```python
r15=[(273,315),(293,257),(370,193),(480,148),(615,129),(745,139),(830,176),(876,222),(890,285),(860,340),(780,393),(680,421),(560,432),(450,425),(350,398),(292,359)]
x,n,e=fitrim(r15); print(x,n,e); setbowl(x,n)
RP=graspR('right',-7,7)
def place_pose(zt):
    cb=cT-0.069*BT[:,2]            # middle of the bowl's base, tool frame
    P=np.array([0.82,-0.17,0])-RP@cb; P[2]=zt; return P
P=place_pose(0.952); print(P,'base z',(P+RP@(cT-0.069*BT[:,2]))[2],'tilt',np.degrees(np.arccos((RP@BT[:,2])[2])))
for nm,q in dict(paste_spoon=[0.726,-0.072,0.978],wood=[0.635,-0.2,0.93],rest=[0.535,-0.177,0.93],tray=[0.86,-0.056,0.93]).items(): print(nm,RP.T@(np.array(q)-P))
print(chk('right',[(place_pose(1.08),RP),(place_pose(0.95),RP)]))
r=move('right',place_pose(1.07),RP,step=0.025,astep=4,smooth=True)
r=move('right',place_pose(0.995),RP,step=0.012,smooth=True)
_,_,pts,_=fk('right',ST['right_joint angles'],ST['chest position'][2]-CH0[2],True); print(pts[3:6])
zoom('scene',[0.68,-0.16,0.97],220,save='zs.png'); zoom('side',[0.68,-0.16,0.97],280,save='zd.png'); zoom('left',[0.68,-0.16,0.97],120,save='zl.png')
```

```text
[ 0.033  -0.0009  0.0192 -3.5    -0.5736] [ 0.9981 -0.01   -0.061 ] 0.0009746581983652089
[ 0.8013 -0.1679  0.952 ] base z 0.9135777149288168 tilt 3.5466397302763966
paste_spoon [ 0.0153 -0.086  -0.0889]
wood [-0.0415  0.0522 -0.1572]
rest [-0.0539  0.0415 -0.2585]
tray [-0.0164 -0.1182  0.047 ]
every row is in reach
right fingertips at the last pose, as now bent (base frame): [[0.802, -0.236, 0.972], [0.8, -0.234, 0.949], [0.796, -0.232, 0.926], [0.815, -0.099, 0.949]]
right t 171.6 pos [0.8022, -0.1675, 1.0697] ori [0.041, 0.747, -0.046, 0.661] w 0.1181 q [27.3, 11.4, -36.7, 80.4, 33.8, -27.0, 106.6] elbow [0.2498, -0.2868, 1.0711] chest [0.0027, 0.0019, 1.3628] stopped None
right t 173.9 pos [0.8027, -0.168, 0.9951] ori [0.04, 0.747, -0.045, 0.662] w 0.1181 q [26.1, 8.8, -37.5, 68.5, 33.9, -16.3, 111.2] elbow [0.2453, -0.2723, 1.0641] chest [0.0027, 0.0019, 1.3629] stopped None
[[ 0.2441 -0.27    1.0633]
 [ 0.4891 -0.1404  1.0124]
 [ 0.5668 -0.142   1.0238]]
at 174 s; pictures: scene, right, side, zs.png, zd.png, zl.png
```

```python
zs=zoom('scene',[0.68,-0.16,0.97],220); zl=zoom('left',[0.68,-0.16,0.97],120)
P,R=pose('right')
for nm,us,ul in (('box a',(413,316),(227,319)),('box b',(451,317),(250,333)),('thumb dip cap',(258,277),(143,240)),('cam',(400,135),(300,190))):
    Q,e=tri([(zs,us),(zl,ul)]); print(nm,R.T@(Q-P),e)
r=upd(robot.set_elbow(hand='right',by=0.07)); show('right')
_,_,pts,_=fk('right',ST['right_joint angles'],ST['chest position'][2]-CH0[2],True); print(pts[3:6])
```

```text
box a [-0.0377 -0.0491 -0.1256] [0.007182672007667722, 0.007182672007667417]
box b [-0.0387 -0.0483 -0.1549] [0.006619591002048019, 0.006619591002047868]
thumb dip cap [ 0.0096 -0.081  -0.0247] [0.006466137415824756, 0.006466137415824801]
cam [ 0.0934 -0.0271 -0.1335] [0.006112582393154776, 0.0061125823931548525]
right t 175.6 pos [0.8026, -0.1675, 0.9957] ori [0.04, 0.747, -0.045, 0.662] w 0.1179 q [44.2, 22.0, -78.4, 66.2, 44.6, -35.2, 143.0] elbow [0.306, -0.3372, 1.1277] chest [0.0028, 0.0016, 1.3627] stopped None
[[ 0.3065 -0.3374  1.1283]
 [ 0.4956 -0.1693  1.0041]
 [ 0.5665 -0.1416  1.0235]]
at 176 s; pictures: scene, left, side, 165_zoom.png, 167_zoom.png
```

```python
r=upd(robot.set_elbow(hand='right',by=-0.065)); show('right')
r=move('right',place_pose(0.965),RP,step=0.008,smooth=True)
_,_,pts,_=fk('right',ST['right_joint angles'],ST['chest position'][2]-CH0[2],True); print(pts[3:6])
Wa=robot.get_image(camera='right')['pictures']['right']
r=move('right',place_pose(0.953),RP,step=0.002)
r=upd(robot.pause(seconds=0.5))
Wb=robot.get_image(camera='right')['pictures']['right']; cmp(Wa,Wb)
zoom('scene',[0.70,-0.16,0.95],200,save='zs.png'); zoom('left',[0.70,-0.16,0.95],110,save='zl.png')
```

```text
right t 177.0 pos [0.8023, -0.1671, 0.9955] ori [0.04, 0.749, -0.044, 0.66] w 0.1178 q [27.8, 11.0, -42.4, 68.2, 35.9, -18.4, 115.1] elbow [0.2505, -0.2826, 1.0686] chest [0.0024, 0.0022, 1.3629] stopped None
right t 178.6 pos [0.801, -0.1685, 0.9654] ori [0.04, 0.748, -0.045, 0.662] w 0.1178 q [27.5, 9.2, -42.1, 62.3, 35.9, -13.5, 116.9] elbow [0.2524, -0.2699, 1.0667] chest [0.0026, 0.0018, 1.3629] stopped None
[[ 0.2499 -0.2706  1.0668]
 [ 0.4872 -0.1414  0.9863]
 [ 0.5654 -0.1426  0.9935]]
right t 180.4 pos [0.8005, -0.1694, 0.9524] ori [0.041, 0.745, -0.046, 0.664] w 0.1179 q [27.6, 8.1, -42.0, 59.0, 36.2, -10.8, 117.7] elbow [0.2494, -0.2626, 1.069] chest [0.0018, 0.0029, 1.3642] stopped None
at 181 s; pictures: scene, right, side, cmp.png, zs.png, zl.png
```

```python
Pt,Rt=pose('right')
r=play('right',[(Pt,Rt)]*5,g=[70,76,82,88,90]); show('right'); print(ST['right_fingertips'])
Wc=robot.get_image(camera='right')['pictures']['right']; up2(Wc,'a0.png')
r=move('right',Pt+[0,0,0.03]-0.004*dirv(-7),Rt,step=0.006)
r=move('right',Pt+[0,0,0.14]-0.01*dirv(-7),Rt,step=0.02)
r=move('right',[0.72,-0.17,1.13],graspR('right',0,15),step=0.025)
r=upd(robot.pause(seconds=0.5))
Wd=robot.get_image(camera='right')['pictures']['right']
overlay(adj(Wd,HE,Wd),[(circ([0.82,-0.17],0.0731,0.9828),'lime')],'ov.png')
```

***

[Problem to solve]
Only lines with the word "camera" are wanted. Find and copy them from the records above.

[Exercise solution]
Wa=robot.get_image(camera='right')['pictures']['right']
Wb=robot.get_image(camera='right')['pictures']['right']; cmp(Wa,Wb)
Wc=robot.get_image(camera='right')['pictures']['right']; up2(Wc,'a0.png')
Wd=robot.get_image(camera='right')['pictures']['right']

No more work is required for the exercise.